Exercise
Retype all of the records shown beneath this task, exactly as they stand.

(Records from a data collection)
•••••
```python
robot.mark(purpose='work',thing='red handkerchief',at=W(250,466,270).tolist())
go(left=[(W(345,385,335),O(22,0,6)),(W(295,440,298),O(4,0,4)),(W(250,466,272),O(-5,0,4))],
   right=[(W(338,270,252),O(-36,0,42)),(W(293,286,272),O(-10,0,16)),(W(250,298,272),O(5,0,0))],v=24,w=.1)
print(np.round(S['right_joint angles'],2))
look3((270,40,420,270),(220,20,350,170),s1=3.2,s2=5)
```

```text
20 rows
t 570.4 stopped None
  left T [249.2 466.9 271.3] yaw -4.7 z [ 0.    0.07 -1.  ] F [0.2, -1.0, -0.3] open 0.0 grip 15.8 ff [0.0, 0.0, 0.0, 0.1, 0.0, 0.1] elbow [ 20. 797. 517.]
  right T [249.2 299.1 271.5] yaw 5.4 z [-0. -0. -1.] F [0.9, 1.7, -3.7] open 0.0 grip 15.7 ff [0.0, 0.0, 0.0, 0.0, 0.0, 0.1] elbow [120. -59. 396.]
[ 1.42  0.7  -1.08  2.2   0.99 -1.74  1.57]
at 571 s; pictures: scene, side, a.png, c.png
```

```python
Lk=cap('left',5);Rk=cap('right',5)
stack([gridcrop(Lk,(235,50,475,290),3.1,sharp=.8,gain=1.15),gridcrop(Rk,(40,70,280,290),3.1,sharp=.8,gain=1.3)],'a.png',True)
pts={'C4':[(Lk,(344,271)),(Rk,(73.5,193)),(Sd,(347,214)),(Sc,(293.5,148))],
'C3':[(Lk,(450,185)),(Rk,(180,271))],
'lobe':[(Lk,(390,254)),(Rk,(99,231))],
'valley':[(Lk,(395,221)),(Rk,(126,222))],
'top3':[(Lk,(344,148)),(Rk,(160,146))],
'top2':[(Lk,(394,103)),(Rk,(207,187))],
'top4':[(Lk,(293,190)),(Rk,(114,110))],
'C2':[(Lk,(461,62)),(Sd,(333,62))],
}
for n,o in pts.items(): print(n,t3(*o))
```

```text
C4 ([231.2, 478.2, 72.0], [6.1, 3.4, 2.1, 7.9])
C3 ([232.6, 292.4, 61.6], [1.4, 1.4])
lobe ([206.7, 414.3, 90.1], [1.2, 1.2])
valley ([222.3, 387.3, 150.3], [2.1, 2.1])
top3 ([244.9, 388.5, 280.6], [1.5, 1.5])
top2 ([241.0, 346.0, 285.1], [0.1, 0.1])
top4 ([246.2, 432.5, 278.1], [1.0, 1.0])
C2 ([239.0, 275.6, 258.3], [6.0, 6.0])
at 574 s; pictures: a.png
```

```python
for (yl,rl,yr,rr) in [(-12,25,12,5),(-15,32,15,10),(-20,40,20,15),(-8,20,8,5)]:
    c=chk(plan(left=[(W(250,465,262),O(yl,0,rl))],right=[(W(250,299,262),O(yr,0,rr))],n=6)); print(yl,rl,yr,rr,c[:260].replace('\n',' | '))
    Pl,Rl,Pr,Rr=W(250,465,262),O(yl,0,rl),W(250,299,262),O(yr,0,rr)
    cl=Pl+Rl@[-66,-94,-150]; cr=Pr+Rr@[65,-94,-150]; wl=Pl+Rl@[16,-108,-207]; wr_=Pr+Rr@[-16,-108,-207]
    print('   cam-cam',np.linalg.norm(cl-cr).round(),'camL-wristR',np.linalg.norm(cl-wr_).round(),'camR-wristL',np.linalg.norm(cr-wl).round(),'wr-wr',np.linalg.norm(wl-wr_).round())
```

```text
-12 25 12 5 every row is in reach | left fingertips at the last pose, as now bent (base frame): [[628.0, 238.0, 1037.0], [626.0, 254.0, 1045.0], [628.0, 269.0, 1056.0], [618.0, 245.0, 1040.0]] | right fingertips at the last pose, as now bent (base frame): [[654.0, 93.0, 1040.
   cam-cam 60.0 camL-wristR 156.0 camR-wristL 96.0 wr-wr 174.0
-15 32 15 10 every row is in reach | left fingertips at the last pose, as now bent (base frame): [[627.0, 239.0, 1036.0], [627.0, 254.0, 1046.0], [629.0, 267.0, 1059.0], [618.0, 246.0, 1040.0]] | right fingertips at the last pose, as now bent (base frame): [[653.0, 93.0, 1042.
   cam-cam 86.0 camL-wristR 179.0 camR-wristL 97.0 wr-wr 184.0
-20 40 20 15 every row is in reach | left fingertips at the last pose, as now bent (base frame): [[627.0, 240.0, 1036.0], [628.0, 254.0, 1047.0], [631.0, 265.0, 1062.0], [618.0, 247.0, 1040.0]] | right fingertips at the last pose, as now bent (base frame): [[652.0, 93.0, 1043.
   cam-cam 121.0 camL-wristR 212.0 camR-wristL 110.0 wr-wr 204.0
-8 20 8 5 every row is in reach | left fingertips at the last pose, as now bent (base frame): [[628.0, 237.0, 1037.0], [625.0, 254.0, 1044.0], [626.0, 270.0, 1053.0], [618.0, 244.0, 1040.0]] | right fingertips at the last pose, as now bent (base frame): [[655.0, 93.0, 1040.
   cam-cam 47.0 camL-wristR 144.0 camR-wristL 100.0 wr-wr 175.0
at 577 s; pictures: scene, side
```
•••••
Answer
```python
robot.mark(purpose='work',thing='red handkerchief',at=W(250,466,270).tolist())
go(left=[(W(345,385,335),O(22,0,6)),(W(295,440,298),O(4,0,4)),(W(250,466,272),O(-5,0,4))],
   right=[(W(338,270,252),O(-36,0,42)),(W(293,286,272),O(-10,0,16)),(W(250,298,272),O(5,0,0))],v=24,w=.1)
print(np.round(S['right_joint angles'],2))
look3((270,40,420,270),(220,20,350,170),s1=3.2,s2=5)
```

```text
20 rows
t 570.4 stopped None
  left T [249.2 466.9 271.3] yaw -4.7 z [ 0.    0.07 -1.  ] F [0.2, -1.0, -0.3] open 0.0 grip 15.8 ff [0.0, 0.0, 0.0, 0.1, 0.0, 0.1] elbow [ 20. 797. 517.]
  right T [249.2 299.1 271.5] yaw 5.4 z [-0. -0. -1.] F [0.9, 1.7, -3.7] open 0.0 grip 15.7 ff [0.0, 0.0, 0.0, 0.0, 0.0, 0.1] elbow [120. -59. 396.]
[ 1.42  0.7  -1.08  2.2   0.99 -1.74  1.57]
at 571 s; pictures: scene, side, a.png, c.png
```

```python
Lk=cap('left',5);Rk=cap('right',5)
stack([gridcrop(Lk,(235,50,475,290),3.1,sharp=.8,gain=1.15),gridcrop(Rk,(40,70,280,290),3.1,sharp=.8,gain=1.3)],'a.png',True)
pts={'C4':[(Lk,(344,271)),(Rk,(73.5,193)),(Sd,(347,214)),(Sc,(293.5,148))],
'C3':[(Lk,(450,185)),(Rk,(180,271))],
'lobe':[(Lk,(390,254)),(Rk,(99,231))],
'valley':[(Lk,(395,221)),(Rk,(126,222))],
'top3':[(Lk,(344,148)),(Rk,(160,146))],
'top2':[(Lk,(394,103)),(Rk,(207,187))],
'top4':[(Lk,(293,190)),(Rk,(114,110))],
'C2':[(Lk,(461,62)),(Sd,(333,62))],
}
for n,o in pts.items(): print(n,t3(*o))
```

```text
C4 ([231.2, 478.2, 72.0], [6.1, 3.4, 2.1, 7.9])
C3 ([232.6, 292.4, 61.6], [1.4, 1.4])
lobe ([206.7, 414.3, 90.1], [1.2, 1.2])
valley ([222.3, 387.3, 150.3], [2.1, 2.1])
top3 ([244.9, 388.5, 280.6], [1.5, 1.5])
top2 ([241.0, 346.0, 285.1], [0.1, 0.1])
top4 ([246.2, 432.5, 278.1], [1.0, 1.0])
C2 ([239.0, 275.6, 258.3], [6.0, 6.0])
at 574 s; pictures: a.png
```

```python
for (yl,rl,yr,rr) in [(-12,25,12,5),(-15,32,15,10),(-20,40,20,15),(-8,20,8,5)]:
    c=chk(plan(left=[(W(250,465,262),O(yl,0,rl))],right=[(W(250,299,262),O(yr,0,rr))],n=6)); print(yl,rl,yr,rr,c[:260].replace('\n',' | '))
    Pl,Rl,Pr,Rr=W(250,465,262),O(yl,0,rl),W(250,299,262),O(yr,0,rr)
    cl=Pl+Rl@[-66,-94,-150]; cr=Pr+Rr@[65,-94,-150]; wl=Pl+Rl@[16,-108,-207]; wr_=Pr+Rr@[-16,-108,-207]
    print('   cam-cam',np.linalg.norm(cl-cr).round(),'camL-wristR',np.linalg.norm(cl-wr_).round(),'camR-wristL',np.linalg.norm(cr-wl).round(),'wr-wr',np.linalg.norm(wl-wr_).round())
```

```text
-12 25 12 5 every row is in reach | left fingertips at the last pose, as now bent (base frame): [[628.0, 238.0, 1037.0], [626.0, 254.0, 1045.0], [628.0, 269.0, 1056.0], [618.0, 245.0, 1040.0]] | right fingertips at the last pose, as now bent (base frame): [[654.0, 93.0, 1040.
   cam-cam 60.0 camL-wristR 156.0 camR-wristL 96.0 wr-wr 174.0
-15 32 15 10 every row is in reach | left fingertips at the last pose, as now bent (base frame): [[627.0, 239.0, 1036.0], [627.0, 254.0, 1046.0], [629.0, 267.0, 1059.0], [618.0, 246.0, 1040.0]] | right fingertips at the last pose, as now bent (base frame): [[653.0, 93.0, 1042.
   cam-cam 86.0 camL-wristR 179.0 camR-wristL 97.0 wr-wr 184.0
-20 40 20 15 every row is in reach | left fingertips at the last pose, as now bent (base frame): [[627.0, 240.0, 1036.0], [628.0, 254.0, 1047.0], [631.0, 265.0, 1062.0], [618.0, 247.0, 1040.0]] | right fingertips at the last pose, as now bent (base frame): [[652.0, 93.0, 1043.
   cam-cam 121.0 camL-wristR 212.0 camR-wristL 110.0 wr-wr 204.0
-8 20 8 5 every row is in reach | left fingertips at the last pose, as now bent (base frame): [[628.0, 237.0, 1037.0], [625.0, 254.0, 1044.0], [626.0, 270.0, 1053.0], [618.0, 244.0, 1040.0]] | right fingertips at the last pose, as now bent (base frame): [[655.0, 93.0, 1040.
   cam-cam 47.0 camL-wristR 144.0 camR-wristL 100.0 wr-wr 175.0
at 577 s; pictures: scene, side
```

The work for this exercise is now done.